If they like go full conspiracy theory, race, like I had a guy, I brought a guy on who literally taught that black slaves in the U.S.
liked, like their jobs back in the pre-Civil War times.
Like there's certain racist stuff or homophobic stuff I just won't stand for.
Yeah.
But generally, I don't like to.
make my guests feel bad.
I want them to leave the podcast feeling good.
That's fair.
But you're having on active members, though.
That's cool.
I've tried to do that, yeah, since the beginning.
I mean, I started as an active member.
Right.
So, yeah.
It's harder once the church excommunicates you for apostasy, by the way, it's harder to get active, faithful Mormons to come on the podcast.
They're not allowed to talk to you, right?
They're not supposed to, but people do anyway.
I mean, I have active Mormon bishops who listen to the podcast.
Wow.
Like, they're leading congregations, and they're listening to my podcast secretly.
Missionaries, Mormon missionaries that are out as full-time mission missionaries,
they reach out to me and say they love the podcast.
And so
it's the most popular Mormon-themed podcast.
And because I try and do it in a balanced way, I have listeners all over the spectrum.
John, thanks for enlightening everyone on this culture, man.
It's really important.
Is there anything else you want to close off with?
I know that mental health is really important to you.
And
I think it's worth mentioning that there's a real mental health crisis.
in the United States right now, but it's certainly true within the church.

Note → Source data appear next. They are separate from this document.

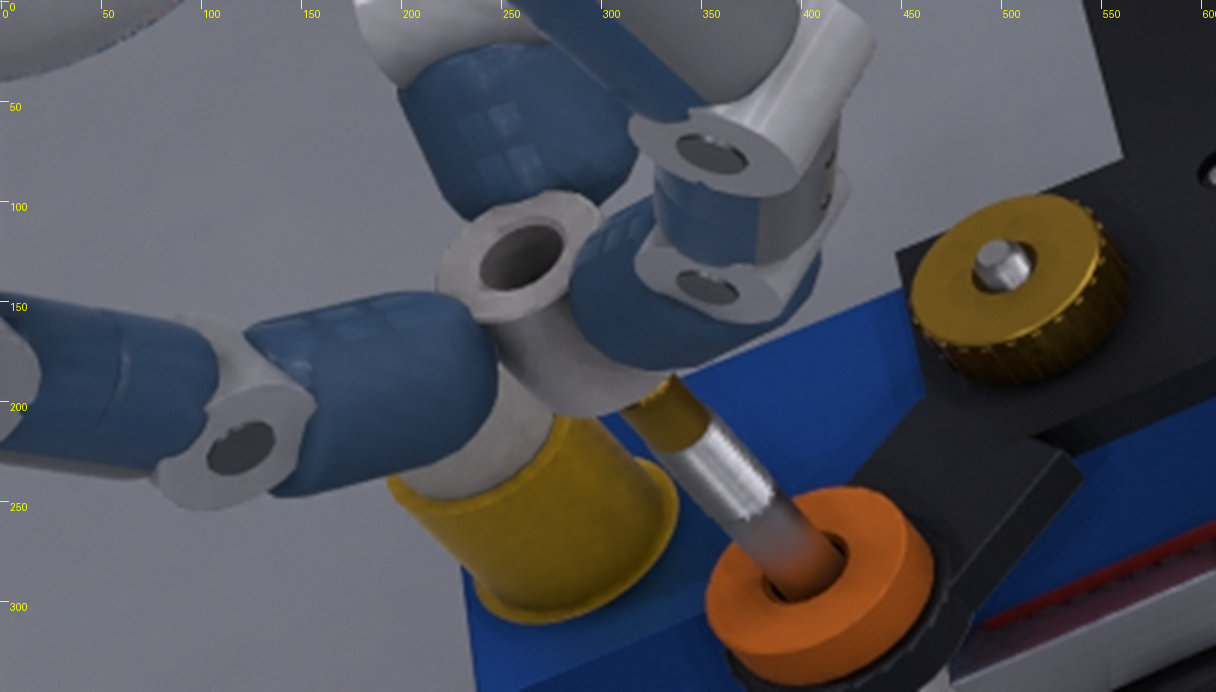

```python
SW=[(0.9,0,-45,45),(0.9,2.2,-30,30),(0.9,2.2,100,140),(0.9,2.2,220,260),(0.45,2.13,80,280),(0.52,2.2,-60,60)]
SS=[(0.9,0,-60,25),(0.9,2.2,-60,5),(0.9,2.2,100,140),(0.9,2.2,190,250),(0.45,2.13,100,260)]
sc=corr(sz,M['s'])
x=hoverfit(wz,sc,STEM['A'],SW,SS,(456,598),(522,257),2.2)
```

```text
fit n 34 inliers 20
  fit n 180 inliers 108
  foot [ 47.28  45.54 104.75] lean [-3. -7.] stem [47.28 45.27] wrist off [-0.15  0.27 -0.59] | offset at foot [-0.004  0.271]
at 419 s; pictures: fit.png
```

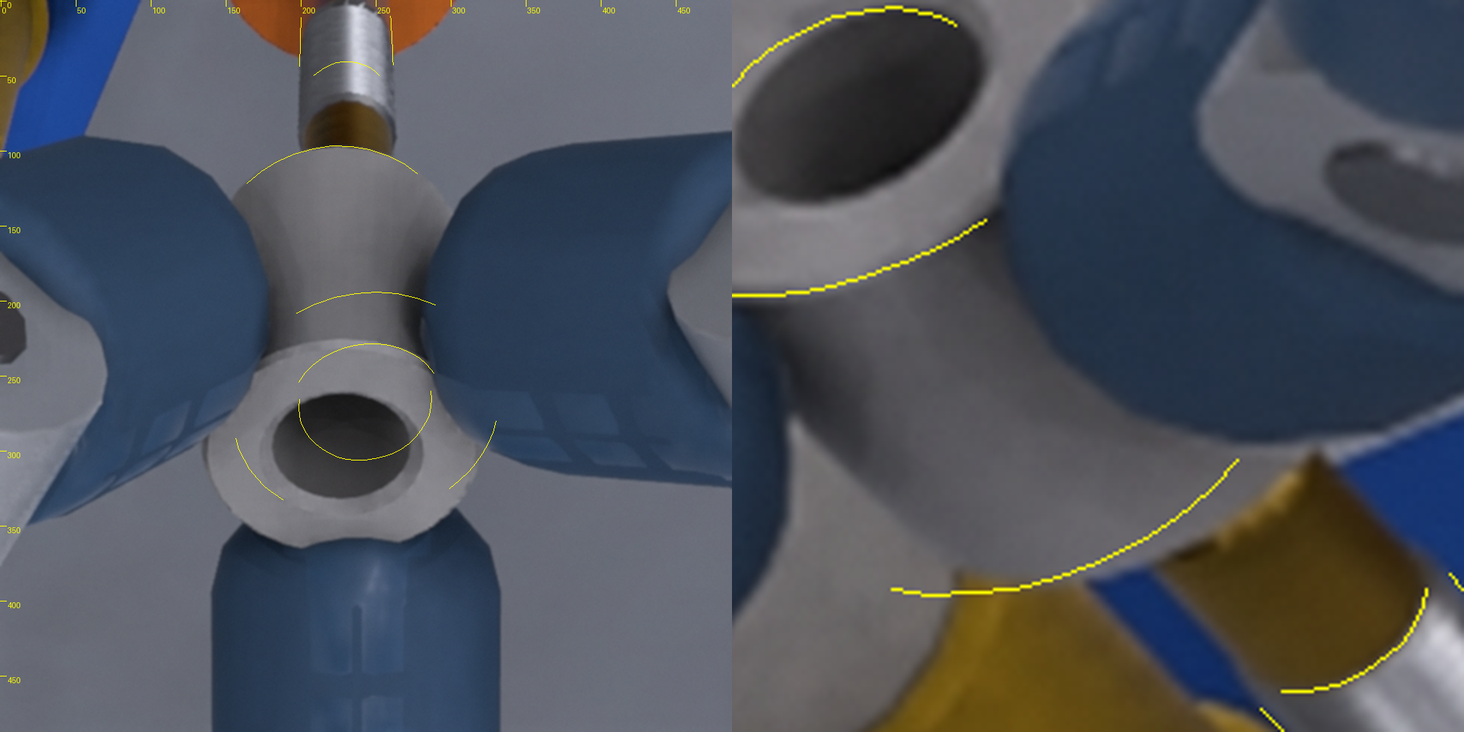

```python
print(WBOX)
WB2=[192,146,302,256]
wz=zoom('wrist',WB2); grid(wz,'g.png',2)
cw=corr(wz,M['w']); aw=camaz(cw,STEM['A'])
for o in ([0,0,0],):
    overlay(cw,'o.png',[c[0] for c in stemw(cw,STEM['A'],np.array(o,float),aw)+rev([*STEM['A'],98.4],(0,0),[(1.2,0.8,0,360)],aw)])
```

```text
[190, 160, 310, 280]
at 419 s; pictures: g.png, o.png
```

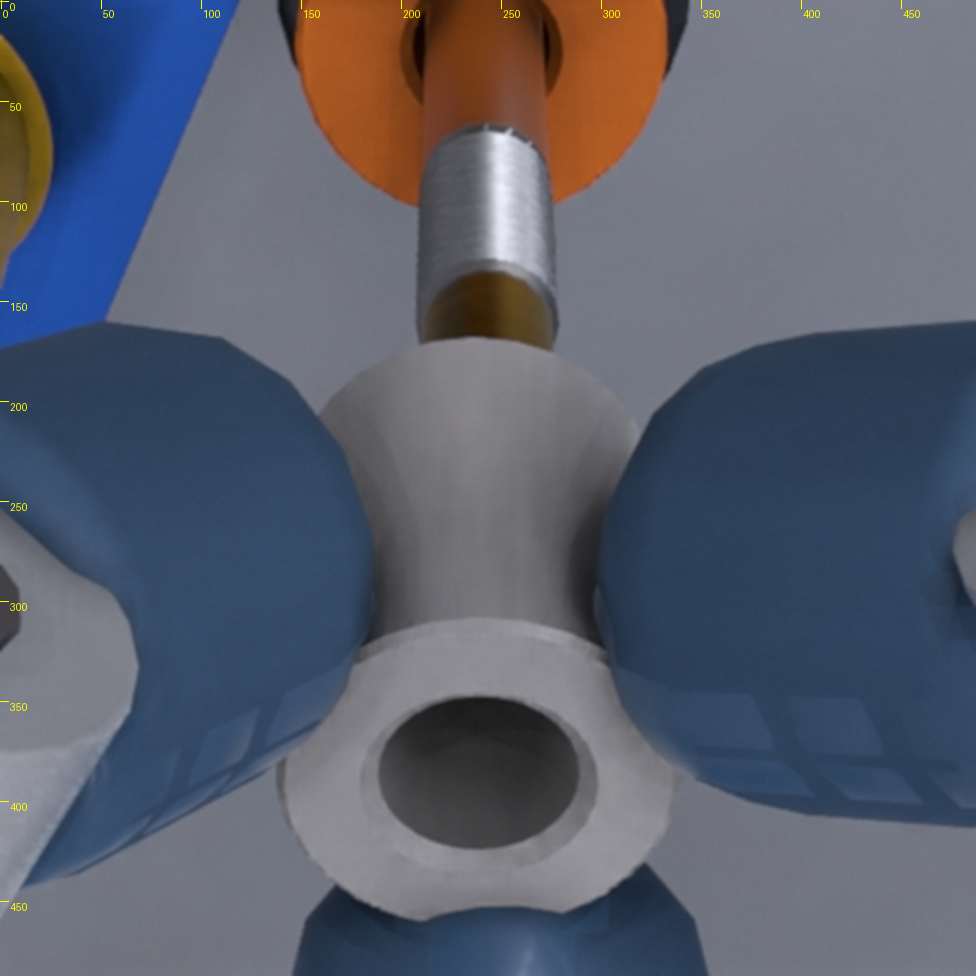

And whether it's women being taught this toxic perfectionism, whether it's kind of religious-based obsessive-compulsive disorder or scrupulosity, that's what I studied for my master's thesis.
Whether it's young Mormon men and women being shamed about their masturbation or LGBT youth wanting to die because they're taught that their core natures are sinful.
I think that's an untold story within the Mormon church that really needs to be told.
You know, it's tough enough to be a youth or a young adult in the world today.
You add on this layer of shame, of guilt, of anti-LGBT,
anti-women sort of doctrines and theologies.
It's a real problem.
Utah, believe it or not, for how beautiful it looks and how happy everyone looks on so many metrics, it leads the nation in like prescription drug use, prescription drug abuse, levels of depression, of youth suicidality.
So
I'm really grateful that you sort of take some leadership in talking about that.
And I appreciate you letting me also talk about that because one of the best ways to kind of help address mental health is to talk about it.
Absolutely.
You know, I really think you're going to save some lives with this episode.
So I appreciate you coming on.
Thanks for having me.
Yep.
Thanks for watching.
Guys, as always, and I will see you tomorrow.